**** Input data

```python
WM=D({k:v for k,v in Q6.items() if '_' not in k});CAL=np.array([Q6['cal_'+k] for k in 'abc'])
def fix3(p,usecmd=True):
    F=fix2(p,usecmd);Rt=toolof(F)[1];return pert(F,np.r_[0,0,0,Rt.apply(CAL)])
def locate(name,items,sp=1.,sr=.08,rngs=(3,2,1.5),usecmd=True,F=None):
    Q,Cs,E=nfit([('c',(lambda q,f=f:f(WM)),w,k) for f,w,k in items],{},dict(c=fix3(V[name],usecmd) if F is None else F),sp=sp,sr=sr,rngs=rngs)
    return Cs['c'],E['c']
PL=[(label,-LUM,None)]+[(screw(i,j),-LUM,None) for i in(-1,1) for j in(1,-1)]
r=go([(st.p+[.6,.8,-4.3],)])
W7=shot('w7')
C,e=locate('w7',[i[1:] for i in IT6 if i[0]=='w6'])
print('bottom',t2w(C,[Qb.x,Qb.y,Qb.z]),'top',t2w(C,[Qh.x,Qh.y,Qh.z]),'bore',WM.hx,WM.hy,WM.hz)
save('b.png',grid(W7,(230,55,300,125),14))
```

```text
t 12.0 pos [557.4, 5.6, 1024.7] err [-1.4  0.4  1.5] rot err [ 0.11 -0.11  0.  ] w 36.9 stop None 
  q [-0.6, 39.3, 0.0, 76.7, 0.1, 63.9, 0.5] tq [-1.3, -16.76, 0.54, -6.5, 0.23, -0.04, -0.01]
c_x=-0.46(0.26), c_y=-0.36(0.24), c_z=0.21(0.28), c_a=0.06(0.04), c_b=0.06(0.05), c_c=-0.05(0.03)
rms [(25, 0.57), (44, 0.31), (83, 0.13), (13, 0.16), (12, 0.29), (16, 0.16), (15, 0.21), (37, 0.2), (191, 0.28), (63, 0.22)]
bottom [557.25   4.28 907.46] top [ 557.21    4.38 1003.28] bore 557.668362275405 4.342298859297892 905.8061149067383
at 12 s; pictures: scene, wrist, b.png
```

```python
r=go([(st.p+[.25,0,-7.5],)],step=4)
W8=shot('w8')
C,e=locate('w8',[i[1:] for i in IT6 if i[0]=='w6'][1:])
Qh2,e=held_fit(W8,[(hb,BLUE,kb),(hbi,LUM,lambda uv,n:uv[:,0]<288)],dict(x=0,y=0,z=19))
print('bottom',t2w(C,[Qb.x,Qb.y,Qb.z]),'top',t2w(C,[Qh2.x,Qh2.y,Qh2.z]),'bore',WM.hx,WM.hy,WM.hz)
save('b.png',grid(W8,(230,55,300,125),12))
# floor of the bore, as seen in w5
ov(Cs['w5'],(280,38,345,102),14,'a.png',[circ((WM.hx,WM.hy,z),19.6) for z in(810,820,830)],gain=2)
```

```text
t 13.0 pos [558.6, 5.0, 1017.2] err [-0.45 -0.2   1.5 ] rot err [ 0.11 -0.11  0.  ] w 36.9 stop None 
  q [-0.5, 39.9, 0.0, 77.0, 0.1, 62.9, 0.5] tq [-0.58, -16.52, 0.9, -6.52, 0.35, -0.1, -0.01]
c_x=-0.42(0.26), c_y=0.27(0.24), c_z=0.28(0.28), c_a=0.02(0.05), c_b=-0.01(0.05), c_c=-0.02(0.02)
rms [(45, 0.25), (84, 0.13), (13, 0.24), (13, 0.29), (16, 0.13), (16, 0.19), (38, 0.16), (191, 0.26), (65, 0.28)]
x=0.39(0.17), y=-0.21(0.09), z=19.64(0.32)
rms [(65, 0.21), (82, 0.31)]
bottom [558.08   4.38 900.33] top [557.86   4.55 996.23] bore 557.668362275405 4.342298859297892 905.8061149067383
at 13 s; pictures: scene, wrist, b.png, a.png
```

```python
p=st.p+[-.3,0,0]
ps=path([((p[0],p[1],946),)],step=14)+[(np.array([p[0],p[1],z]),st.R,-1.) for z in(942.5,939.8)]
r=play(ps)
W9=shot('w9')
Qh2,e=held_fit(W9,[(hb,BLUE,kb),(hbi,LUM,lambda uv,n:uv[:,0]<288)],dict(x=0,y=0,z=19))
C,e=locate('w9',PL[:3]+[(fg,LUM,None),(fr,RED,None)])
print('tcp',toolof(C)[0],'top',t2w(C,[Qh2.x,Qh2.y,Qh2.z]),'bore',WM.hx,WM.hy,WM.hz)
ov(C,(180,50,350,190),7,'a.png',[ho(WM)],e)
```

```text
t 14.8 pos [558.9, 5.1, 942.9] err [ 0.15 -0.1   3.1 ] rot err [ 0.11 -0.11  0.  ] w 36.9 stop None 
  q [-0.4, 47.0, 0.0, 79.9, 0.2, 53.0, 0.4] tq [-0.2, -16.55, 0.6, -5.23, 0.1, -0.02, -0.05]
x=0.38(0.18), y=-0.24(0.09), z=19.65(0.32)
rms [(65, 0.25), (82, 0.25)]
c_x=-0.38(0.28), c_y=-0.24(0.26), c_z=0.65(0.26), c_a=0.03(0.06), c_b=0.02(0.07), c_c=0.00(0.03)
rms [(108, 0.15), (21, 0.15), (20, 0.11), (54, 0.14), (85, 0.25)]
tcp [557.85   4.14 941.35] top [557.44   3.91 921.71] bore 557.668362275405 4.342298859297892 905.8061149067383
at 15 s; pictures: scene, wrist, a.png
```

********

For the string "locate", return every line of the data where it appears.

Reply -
def locate(name,items,sp=1.,sr=.08,rngs=(3,2,1.5),usecmd=True,F=None):
C,e=locate('w7',[i[1:] for i in IT6 if i[0]=='w6'])
C,e=locate('w8',[i[1:] for i in IT6 if i[0]=='w6'][1:])
C,e=locate('w9',PL[:3]+[(fg,LUM,None),(fr,RED,None)])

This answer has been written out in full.